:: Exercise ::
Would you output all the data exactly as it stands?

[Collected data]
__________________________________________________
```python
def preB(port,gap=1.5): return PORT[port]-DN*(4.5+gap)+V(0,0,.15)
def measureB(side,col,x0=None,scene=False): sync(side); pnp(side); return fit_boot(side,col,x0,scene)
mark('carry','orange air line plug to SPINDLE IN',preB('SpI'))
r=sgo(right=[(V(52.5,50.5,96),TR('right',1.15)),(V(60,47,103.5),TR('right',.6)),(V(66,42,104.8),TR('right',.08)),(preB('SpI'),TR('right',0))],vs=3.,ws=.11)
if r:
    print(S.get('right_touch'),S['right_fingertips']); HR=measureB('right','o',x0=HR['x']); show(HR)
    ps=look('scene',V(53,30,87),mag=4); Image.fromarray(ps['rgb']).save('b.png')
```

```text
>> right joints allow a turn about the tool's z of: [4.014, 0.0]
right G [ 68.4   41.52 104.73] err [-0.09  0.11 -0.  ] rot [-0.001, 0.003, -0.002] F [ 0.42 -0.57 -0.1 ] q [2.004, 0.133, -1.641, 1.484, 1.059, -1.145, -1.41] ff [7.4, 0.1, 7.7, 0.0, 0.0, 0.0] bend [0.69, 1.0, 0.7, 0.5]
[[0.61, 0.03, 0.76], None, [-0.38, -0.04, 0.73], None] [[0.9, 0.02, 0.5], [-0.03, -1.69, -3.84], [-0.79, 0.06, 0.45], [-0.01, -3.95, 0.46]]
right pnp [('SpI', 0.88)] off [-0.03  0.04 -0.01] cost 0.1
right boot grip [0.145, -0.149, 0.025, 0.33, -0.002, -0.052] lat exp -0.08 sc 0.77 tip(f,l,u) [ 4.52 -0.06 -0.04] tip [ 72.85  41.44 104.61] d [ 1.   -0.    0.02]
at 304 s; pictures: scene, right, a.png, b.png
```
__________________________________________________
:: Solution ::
```python
def preB(port,gap=1.5): return PORT[port]-DN*(4.5+gap)+V(0,0,.15)
def measureB(side,col,x0=None,scene=False): sync(side); pnp(side); return fit_boot(side,col,x0,scene)
mark('carry','orange air line plug to SPINDLE IN',preB('SpI'))
r=sgo(right=[(V(52.5,50.5,96),TR('right',1.15)),(V(60,47,103.5),TR('right',.6)),(V(66,42,104.8),TR('right',.08)),(preB('SpI'),TR('right',0))],vs=3.,ws=.11)
if r:
    print(S.get('right_touch'),S['right_fingertips']); HR=measureB('right','o',x0=HR['x']); show(HR)
    ps=look('scene',V(53,30,87),mag=4); Image.fromarray(ps['rgb']).save('b.png')
```

```text
>> right joints allow a turn about the tool's z of: [4.014, 0.0]
right G [ 68.4   41.52 104.73] err [-0.09  0.11 -0.  ] rot [-0.001, 0.003, -0.002] F [ 0.42 -0.57 -0.1 ] q [2.004, 0.133, -1.641, 1.484, 1.059, -1.145, -1.41] ff [7.4, 0.1, 7.7, 0.0, 0.0, 0.0] bend [0.69, 1.0, 0.7, 0.5]
[[0.61, 0.03, 0.76], None, [-0.38, -0.04, 0.73], None] [[0.9, 0.02, 0.5], [-0.03, -1.69, -3.84], [-0.79, 0.06, 0.45], [-0.01, -3.95, 0.46]]
right pnp [('SpI', 0.88)] off [-0.03  0.04 -0.01] cost 0.1
right boot grip [0.145, -0.149, 0.025, 0.33, -0.002, -0.052] lat exp -0.08 sc 0.77 tip(f,l,u) [ 4.52 -0.06 -0.04] tip [ 72.85  41.44 104.61] d [ 1.   -0.    0.02]
at 304 s; pictures: scene, right, a.png, b.png
```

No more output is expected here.